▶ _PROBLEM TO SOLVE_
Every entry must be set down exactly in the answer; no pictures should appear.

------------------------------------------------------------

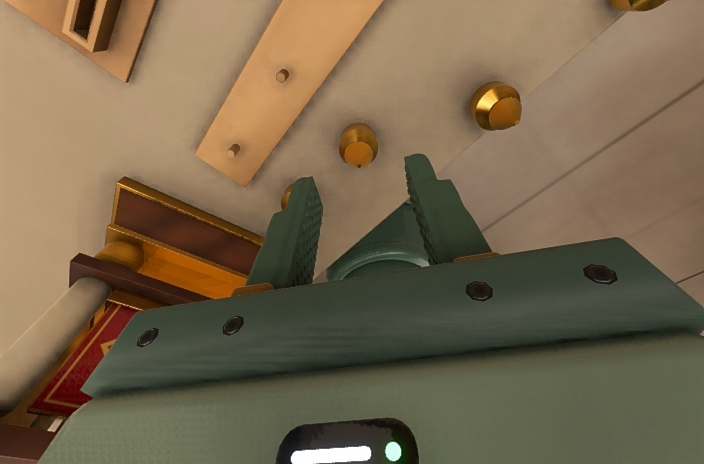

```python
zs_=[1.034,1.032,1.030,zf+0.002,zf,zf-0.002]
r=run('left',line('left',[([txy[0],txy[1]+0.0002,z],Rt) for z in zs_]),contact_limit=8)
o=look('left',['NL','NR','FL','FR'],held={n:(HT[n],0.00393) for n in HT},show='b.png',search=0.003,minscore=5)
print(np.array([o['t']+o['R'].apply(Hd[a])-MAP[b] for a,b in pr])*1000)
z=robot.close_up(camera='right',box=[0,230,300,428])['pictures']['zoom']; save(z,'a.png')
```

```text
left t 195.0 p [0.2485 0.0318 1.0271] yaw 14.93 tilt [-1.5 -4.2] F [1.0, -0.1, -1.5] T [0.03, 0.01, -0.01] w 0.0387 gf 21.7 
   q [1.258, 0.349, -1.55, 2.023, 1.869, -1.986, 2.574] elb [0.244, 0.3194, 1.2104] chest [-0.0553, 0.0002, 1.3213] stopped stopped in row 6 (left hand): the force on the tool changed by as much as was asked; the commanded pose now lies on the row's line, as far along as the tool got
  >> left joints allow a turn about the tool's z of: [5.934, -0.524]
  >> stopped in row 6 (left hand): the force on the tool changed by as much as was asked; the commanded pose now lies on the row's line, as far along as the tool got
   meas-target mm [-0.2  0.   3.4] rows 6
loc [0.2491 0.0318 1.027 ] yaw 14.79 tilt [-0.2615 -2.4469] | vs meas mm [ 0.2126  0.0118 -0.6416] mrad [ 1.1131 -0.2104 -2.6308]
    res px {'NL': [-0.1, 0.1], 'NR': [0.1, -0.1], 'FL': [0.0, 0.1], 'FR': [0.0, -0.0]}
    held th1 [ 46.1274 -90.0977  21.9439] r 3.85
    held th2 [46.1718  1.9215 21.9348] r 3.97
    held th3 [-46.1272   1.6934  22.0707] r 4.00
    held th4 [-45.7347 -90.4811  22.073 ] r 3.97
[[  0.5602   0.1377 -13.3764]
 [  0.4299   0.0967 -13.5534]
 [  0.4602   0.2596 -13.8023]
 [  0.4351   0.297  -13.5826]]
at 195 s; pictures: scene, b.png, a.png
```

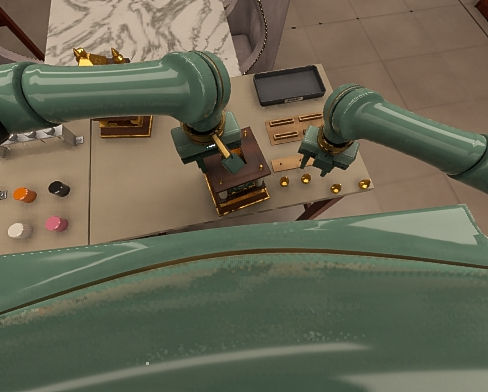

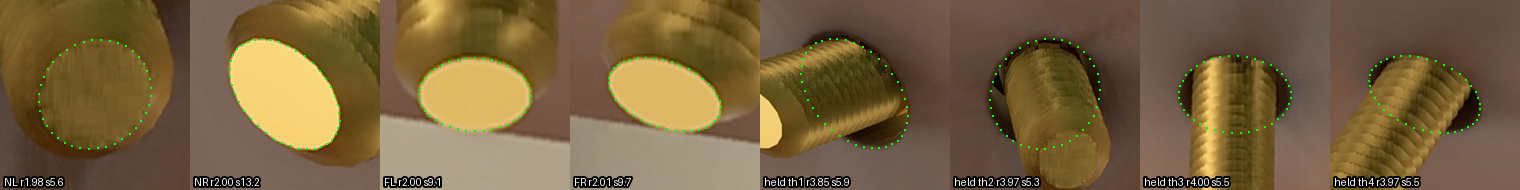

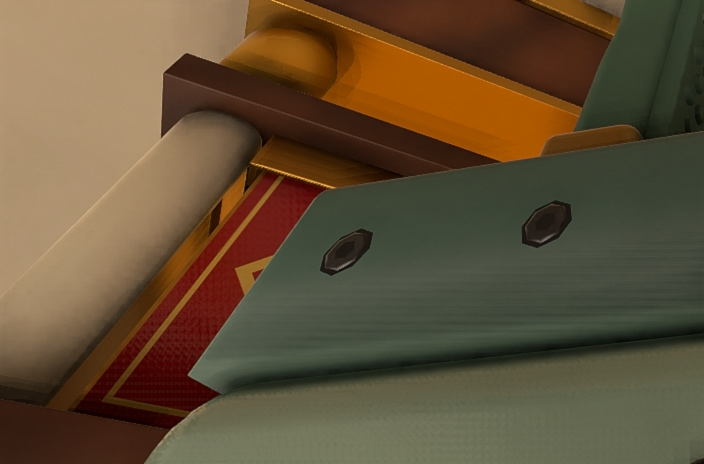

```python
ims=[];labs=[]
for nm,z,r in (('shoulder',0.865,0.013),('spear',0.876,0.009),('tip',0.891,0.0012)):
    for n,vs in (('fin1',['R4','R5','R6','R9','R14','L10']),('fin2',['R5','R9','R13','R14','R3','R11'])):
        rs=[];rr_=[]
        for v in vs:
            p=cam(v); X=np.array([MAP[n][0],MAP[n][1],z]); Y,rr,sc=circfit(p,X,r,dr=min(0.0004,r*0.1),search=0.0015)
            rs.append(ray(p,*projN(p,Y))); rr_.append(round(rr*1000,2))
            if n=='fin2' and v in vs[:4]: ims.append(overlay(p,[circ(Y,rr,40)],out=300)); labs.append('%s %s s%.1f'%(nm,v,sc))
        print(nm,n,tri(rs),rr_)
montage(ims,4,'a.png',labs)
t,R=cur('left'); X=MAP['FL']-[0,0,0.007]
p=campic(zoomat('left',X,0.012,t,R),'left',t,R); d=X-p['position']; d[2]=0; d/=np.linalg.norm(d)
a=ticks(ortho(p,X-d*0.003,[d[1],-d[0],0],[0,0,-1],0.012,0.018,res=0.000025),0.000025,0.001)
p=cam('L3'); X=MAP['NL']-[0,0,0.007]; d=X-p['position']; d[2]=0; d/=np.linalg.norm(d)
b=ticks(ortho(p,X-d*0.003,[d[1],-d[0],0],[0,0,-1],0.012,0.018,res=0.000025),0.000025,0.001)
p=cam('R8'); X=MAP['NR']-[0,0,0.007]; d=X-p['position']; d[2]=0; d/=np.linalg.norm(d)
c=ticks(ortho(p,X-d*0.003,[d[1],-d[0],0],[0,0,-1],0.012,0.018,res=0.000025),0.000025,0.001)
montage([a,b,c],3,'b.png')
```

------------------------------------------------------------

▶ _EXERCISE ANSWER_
```python
zs_=[1.034,1.032,1.030,zf+0.002,zf,zf-0.002]
r=run('left',line('left',[([txy[0],txy[1]+0.0002,z],Rt) for z in zs_]),contact_limit=8)
o=look('left',['NL','NR','FL','FR'],held={n:(HT[n],0.00393) for n in HT},show='b.png',search=0.003,minscore=5)
print(np.array([o['t']+o['R'].apply(Hd[a])-MAP[b] for a,b in pr])*1000)
z=robot.close_up(camera='right',box=[0,230,300,428])['pictures']['zoom']; save(z,'a.png')
```

```text
left t 195.0 p [0.2485 0.0318 1.0271] yaw 14.93 tilt [-1.5 -4.2] F [1.0, -0.1, -1.5] T [0.03, 0.01, -0.01] w 0.0387 gf 21.7 
   q [1.258, 0.349, -1.55, 2.023, 1.869, -1.986, 2.574] elb [0.244, 0.3194, 1.2104] chest [-0.0553, 0.0002, 1.3213] stopped stopped in row 6 (left hand): the force on the tool changed by as much as was asked; the commanded pose now lies on the row's line, as far along as the tool got
  >> left joints allow a turn about the tool's z of: [5.934, -0.524]
  >> stopped in row 6 (left hand): the force on the tool changed by as much as was asked; the commanded pose now lies on the row's line, as far along as the tool got
   meas-target mm [-0.2  0.   3.4] rows 6
loc [0.2491 0.0318 1.027 ] yaw 14.79 tilt [-0.2615 -2.4469] | vs meas mm [ 0.2126  0.0118 -0.6416] mrad [ 1.1131 -0.2104 -2.6308]
    res px {'NL': [-0.1, 0.1], 'NR': [0.1, -0.1], 'FL': [0.0, 0.1], 'FR': [0.0, -0.0]}
    held th1 [ 46.1274 -90.0977  21.9439] r 3.85
    held th2 [46.1718  1.9215 21.9348] r 3.97
    held th3 [-46.1272   1.6934  22.0707] r 4.00
    held th4 [-45.7347 -90.4811  22.073 ] r 3.97
[[  0.5602   0.1377 -13.3764]
 [  0.4299   0.0967 -13.5534]
 [  0.4602   0.2596 -13.8023]
 [  0.4351   0.297  -13.5826]]
at 195 s; pictures: scene, b.png, a.png
```




```python
ims=[];labs=[]
for nm,z,r in (('shoulder',0.865,0.013),('spear',0.876,0.009),('tip',0.891,0.0012)):
    for n,vs in (('fin1',['R4','R5','R6','R9','R14','L10']),('fin2',['R5','R9','R13','R14','R3','R11'])):
        rs=[];rr_=[]
        for v in vs:
            p=cam(v); X=np.array([MAP[n][0],MAP[n][1],z]); Y,rr,sc=circfit(p,X,r,dr=min(0.0004,r*0.1),search=0.0015)
            rs.append(ray(p,*projN(p,Y))); rr_.append(round(rr*1000,2))
            if n=='fin2' and v in vs[:4]: ims.append(overlay(p,[circ(Y,rr,40)],out=300)); labs.append('%s %s s%.1f'%(nm,v,sc))
        print(nm,n,tri(rs),rr_)
montage(ims,4,'a.png',labs)
t,R=cur('left'); X=MAP['FL']-[0,0,0.007]
p=campic(zoomat('left',X,0.012,t,R),'left',t,R); d=X-p['position']; d[2]=0; d/=np.linalg.norm(d)
a=ticks(ortho(p,X-d*0.003,[d[1],-d[0],0],[0,0,-1],0.012,0.018,res=0.000025),0.000025,0.001)
p=cam('L3'); X=MAP['NL']-[0,0,0.007]; d=X-p['position']; d[2]=0; d/=np.linalg.norm(d)
b=ticks(ortho(p,X-d*0.003,[d[1],-d[0],0],[0,0,-1],0.012,0.018,res=0.000025),0.000025,0.001)
p=cam('R8'); X=MAP['NR']-[0,0,0.007]; d=X-p['position']; d[2]=0; d/=np.linalg.norm(d)
c=ticks(ortho(p,X-d*0.003,[d[1],-d[0],0],[0,0,-1],0.012,0.018,res=0.000025),0.000025,0.001)
montage([a,b,c],3,'b.png')
```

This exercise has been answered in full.